I mean, let's say you did kill us. Or didn't. There could be torture. Whatever. But somehow you found the goods. What would your cut be?

Mal ,'Out Of Gas'


Natter 58: Let's call Venezuela!  

Off-topic discussion. Wanna talk about corsets, duct tape, or physics? This is the place. Detailed discussion of any current-season TV must be whitefonted.


§ ita § - May 29, 2008 5:18:34 am PDT #9526 of 10001
Well not canonically, no, but this is transformative fiction.

I don't know, Shir. I suggest a simple, "No." And a bright smile.

Thing is, that does little to imply it's none of their business.

I tend to verge on the ruder side and roll my eyes with a bit of a reproachful smile, since I don't want to satisfy what I consider inappropriate curiosity.


shrift - May 29, 2008 5:24:12 am PDT #9527 of 10001
"You can't put a price on the joy of not giving a shit." -Zenkitty

Thing is, that does little to imply it's none of their business.

I don't often smile brightly, so when I do, it tends to make people nervous.

I've mostly trained my family not to ask if I'm seeing anyone. Weirdly enough, it's my father who keeps asking if I'm dating. I have no idea why my lack of a boyfriend dismays him so. I suspect he's a little too old-fashioned for his own good.


msbelle - May 29, 2008 5:28:30 am PDT #9528 of 10001
I remember the crazy days. 500 posts an hour. Nubmer! Natgbsb

my family knows I wqould tell them if I was serious with anyone, also that I have no time. Anyone in my family who forgets the above, gets something along the lines of "good God no".

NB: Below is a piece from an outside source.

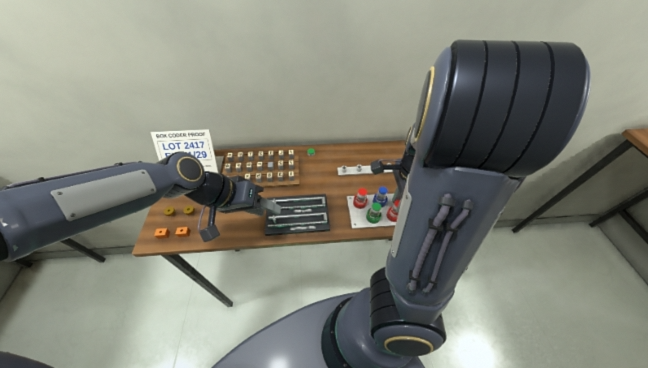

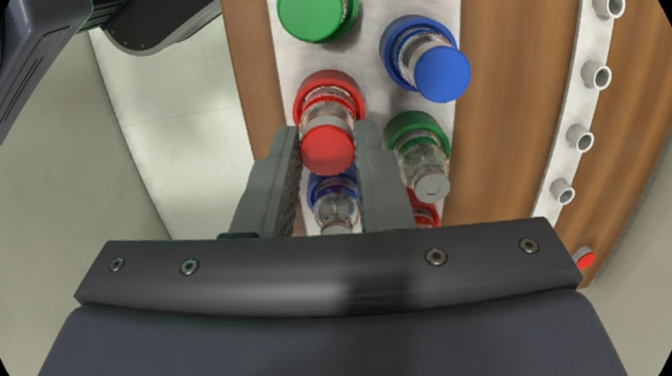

Strangers or not close friends - they would get a puzzled look hopefully conveying the lack of acceptability in the inquiry, then probably a laugh and "with what time?".


Dana - May 29, 2008 5:30:15 am PDT #9529 of 10001
"I'm useless alone." // "We're all useless alone. It's a good thing you're not alone."

I don't often smile brightly, so when I do, it tends to make people nervous.

t imagines it

Huh. Yes. That's definitely a little unnerving.


Vortex - May 29, 2008 5:30:26 am PDT #9530 of 10001
"Cry havoc and let slip the boobs of war!" -- Miracleman

Any suggestions to answers that will imply people, who I don't necessarily dislike, that this is not their business?

I like "that's an awfully personal question" with a smile. It even says none of your business, but delivered in the right tone, it's disarming. Then, immediately change the subject. If they persist, then you can be rude. Cause they started it t /four year old


Wolfram - May 29, 2008 5:33:38 am PDT #9531 of 10001
Visilurking

You can alway petulantly say "no, do you?". It's childish, but works equally well with single or married inquirers of either gender.


shrift - May 29, 2008 5:35:06 am PDT #9532 of 10001
"You can't put a price on the joy of not giving a shit." -Zenkitty

That's definitely a little unnerving.

I know, right?

(Also, my registration has been sorted, BTW.)


Dana - May 29, 2008 5:35:46 am PDT #9533 of 10001
"I'm useless alone." // "We're all useless alone. It's a good thing you're not alone."

Also, my registration has been sorted

Woot!


lisah - May 29, 2008 5:36:10 am PDT #9534 of 10001
Punishingly Intricate

My grandmother always used to ask me, "How's your social life?" which was code for "do you have a boyfriend?"


Vortex - May 29, 2008 5:37:14 am PDT #9535 of 10001
"Cry havoc and let slip the boobs of war!" -- Miracleman

My grandmother always used to ask me, "How's your social life?" which was code for "do you have a boyfriend?"

see, that's classy. you can answer it however you want.